De Alioune Badara SALL, Rufisque
L’école normale William-Ponty est l’école normale fédérale de l’Afrique-Occidentale française (AOF) qui a formé avant l’ère des indépendances, la plupart des instituteurs, médecins et cadres d’Afrique de l’Ouest, dont de nombreux ministres et chefs d’État ou de gouvernement, tels que Félix Houphouët-Boigny, Modibo Keïta, Hubert Maga, Mathias Sorgho, Hamani Diori, Mamadou Dia ou Abdoulaye Wade. Plus de 2 0002 élèves, surnommés « Pontins », y sont issus.
L’école a changé plusieurs fois de dénomination, de statut et de localisation. Créée à Saint-Louis en 1903, elle est transférée sur l’île de Gorée en 1913, puis à Sébikhotane, près de Rufisque, en 1937. L’institution se perpétue après l’indépendance, mais perd de sa spécificité avec les réformes du système éducatif, puis la multiplication des Écoles de formation d’instituteurs (EFI).

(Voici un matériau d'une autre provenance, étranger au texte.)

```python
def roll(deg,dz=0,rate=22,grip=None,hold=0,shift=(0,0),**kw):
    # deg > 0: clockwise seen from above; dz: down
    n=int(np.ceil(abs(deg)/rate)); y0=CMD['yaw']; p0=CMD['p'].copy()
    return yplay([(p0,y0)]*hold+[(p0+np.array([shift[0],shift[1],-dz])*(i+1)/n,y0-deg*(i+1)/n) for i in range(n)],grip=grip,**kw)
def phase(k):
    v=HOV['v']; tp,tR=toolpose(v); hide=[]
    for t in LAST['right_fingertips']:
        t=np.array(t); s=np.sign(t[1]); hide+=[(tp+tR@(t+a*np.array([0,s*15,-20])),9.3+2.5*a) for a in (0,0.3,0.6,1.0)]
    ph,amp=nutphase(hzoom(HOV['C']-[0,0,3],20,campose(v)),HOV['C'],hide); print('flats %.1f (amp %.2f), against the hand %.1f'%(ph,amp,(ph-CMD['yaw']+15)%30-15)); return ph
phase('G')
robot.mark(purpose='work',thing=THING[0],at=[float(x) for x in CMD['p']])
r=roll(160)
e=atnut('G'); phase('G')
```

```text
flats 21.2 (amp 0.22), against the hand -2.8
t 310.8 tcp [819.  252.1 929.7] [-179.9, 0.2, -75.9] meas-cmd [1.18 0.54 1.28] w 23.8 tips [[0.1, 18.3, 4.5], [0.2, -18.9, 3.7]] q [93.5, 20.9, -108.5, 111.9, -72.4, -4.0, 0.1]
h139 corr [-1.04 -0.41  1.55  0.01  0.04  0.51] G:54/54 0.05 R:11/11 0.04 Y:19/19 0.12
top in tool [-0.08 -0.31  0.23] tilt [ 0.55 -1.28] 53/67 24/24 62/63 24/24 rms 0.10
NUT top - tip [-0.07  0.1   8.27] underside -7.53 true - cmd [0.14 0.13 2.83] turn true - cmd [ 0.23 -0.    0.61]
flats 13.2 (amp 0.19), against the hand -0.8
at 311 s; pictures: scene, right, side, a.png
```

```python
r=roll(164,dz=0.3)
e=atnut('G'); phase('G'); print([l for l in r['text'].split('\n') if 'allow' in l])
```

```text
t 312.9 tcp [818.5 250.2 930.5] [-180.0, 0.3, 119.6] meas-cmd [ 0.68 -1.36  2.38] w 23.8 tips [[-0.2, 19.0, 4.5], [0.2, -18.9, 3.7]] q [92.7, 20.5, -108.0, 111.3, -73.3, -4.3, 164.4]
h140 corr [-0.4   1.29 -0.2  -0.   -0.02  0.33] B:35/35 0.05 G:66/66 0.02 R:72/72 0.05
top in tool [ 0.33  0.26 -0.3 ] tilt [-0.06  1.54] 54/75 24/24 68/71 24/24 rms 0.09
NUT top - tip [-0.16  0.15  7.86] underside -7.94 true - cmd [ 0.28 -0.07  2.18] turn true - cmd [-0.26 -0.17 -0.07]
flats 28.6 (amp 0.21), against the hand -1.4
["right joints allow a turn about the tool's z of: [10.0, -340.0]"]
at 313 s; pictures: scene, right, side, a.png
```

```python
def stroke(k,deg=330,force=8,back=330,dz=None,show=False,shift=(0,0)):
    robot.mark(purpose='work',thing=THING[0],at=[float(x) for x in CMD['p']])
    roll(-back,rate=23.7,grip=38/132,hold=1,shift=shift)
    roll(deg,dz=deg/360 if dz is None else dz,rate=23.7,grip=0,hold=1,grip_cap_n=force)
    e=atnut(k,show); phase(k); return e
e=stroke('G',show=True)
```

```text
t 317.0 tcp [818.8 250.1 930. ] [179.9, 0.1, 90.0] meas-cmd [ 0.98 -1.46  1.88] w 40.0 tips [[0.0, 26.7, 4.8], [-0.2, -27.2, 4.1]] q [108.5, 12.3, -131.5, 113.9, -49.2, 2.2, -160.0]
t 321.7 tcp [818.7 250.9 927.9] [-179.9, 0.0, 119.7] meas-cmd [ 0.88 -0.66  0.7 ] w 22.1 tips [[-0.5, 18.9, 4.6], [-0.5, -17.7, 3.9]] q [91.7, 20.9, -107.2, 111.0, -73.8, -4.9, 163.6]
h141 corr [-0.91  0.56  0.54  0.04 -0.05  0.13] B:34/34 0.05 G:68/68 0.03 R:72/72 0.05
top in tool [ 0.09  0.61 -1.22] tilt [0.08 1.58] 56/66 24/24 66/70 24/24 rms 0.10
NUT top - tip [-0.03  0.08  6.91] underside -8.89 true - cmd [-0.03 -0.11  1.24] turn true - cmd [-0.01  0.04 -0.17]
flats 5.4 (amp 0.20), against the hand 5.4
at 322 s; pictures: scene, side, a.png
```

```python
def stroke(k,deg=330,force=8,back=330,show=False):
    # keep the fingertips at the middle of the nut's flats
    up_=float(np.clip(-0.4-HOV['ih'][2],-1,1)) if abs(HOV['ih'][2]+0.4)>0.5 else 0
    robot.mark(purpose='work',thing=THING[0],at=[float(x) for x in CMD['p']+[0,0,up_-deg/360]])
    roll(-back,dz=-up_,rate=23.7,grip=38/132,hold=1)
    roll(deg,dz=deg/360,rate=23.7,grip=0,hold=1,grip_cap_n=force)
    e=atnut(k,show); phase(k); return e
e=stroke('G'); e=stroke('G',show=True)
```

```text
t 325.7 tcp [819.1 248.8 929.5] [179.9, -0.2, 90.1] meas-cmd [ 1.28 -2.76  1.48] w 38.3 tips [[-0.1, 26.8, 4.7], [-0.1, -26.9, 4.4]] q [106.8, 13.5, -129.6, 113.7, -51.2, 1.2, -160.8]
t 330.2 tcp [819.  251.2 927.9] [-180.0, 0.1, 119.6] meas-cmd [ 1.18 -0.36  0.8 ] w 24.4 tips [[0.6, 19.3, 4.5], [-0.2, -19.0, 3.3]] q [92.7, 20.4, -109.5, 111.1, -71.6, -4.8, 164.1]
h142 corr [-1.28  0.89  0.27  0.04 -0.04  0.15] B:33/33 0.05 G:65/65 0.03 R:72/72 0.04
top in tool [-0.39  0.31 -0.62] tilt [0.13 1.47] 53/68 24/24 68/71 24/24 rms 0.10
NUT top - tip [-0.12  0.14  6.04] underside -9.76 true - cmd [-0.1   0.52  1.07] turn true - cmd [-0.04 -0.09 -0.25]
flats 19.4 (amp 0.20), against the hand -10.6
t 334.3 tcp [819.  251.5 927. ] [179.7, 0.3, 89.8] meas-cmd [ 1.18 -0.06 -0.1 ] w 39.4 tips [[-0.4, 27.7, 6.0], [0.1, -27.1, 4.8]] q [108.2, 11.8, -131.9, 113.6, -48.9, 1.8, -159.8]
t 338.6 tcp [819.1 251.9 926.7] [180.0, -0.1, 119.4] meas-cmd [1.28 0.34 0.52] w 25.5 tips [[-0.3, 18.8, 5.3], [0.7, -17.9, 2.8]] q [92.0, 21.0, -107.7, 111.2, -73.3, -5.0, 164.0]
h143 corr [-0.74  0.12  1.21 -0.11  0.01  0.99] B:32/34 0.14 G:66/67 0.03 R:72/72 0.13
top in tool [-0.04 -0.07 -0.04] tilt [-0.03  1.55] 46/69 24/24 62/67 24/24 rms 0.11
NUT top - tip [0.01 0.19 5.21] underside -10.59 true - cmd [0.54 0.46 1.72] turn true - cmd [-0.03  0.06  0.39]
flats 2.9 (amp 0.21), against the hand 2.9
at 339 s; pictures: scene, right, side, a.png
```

Vue comme un établissement « prestigieux », un « vivier », une « pépinière » de futurs cadres par les uns, elle est décriée par d’autres comme un instrument idéologique, « jouant le même rôle que l’armée coloniale auprès des tirailleurs », « l’école de la soumission, de la compromission, de l’équilibre à tout prix », voire « le cimetière de l’intelligence africaine ». Au-delà des différentes approches, l’école normale William-Ponty a assurément occupé une place significative dans la vie sociale, culturelle et politique du XXe siècle en Afrique de l’Ouest.
Ecole Normale William Ponty, plusieurs fois délocalisée
Saint-Louis : de 1903 à 1913
Une école normale est officiellement créée à Saint-Louis en novembre 1903. Elle fonctionne d’abord en tant que section de l’école des fils de chefs et des interprètes, dans le quartier de Sor, donc en dehors de l’île, une localisation qui nuit à son succès. En 1907, la section des instituteurs est séparée de celle des interprètes et installée à la rue Porquet, dans l’île désormais, dans des locaux mieux adaptés que l’ancienne école Faidherbe. Le nombre d’élèves en provenance de l’AOF croît de manière significative et l’établissement se trouve bientôt à l’étroit. Plusieurs solutions sont alors envisagées, mais aucune n’aboutit jusqu’au départ vers Gorée en 1913.
À sa création, l’école est placée sous l’autorité du gouverneur général et de l’inspecteur de l’enseignement en AOF. En 1907, elle est placée sous l’autorité directe du gouvernement du Sénégal, puis, en 1912, à la suite d’un conflit, elle revient à nouveau au gouvernement général de l’AOF.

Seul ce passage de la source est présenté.